Better shut down science before its too late.
ssu May 28, 2019 at 21:48 #292857
Here's a good discussion about the topic with the perpetrat..., sorry, the authors of the bogus articles . And their video about what they did basically filmed when they did it.

Terrapin Station May 28, 2019 at 22:08 #292858
Quoting Bitter Crank
Do the various practitioners of the aptly named GRIEVANCE STUDIES deserve this fraud? Is this fraud unethical?


Yes to the first question, and no, it's not unethical in my view. What's unethical in my view is to be an apologist for bullshit, for gobbledygook. If they can be fooled by nonsense, it's a valuable thing to fool them and let it be known that they were fooled. Maybe that will teach them to be more critical, more intellectually honest.
ssu May 28, 2019 at 22:59 #292865
Quoting Terrapin Station
. If they can be fooled by nonsense, it's a valuable thing to fool them and let it be known that they were fooled. Maybe that will teach them to be more critical, more intellectually honest.

Or maybe they just to close their ranks even more and become even more dedicated to "the cause".

You see, there is the option of seeing this as an evil deliberate hit job from the ever present and very powerful patriarchy. The fact that you are indeed right, indeed rigorous, and totally spot, which in itself has been the cause of this mudslinging and mockery!

This option works just fine. Just look at the popularity of the Flat-Earthers.
Hanover May 30, 2019 at 13:15 #293150
Quoting Bitter Crank
Do the various practitioners of the aptly named GRIEVANCE STUDIES deserve this fraud? Is this fraud unethical?

Discuss savagely like dogs fighting over a bone at Hooters.

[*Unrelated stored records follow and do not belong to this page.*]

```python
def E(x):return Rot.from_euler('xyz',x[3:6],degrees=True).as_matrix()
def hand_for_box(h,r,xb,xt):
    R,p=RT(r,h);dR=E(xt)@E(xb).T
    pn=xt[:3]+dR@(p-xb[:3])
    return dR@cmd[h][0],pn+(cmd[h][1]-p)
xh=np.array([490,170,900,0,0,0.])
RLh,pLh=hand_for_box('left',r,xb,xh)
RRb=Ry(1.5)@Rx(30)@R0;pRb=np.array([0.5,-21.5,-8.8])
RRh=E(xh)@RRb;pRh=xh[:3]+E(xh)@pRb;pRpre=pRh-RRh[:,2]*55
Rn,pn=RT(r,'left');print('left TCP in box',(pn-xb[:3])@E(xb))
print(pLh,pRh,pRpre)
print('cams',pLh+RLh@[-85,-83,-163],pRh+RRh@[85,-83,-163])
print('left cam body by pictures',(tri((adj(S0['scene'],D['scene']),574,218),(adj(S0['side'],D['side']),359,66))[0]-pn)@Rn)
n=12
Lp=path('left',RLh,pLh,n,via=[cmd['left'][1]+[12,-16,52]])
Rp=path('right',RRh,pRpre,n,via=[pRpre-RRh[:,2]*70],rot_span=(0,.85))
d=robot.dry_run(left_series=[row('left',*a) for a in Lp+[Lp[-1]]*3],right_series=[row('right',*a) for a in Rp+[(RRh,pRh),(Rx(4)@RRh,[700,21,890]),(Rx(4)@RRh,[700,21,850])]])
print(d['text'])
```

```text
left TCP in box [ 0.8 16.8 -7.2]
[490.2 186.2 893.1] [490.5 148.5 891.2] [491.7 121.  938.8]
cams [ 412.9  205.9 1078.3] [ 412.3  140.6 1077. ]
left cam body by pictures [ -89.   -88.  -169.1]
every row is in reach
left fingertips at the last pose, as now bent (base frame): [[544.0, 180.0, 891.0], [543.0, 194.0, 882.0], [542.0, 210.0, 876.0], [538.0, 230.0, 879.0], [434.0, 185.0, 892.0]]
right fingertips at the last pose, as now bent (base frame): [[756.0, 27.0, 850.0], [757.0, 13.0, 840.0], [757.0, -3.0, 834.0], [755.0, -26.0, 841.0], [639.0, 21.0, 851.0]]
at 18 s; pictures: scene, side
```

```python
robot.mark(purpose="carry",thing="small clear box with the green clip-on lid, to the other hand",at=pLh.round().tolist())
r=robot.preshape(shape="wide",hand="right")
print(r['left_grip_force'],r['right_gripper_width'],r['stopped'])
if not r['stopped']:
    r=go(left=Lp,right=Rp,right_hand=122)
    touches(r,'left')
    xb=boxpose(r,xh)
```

I don't see this as fraud. Fraud would entail falsification of data or results that would deceive those critically evaluating the information. If I say something that prima facie is nonsense, I should be immediately recognized for my bullshit by those charged with critically evaluating my claims. If you create a system that has no objective standard for critical evaluation and that results in bullshit getting through your filterless system, the problem rests with your system.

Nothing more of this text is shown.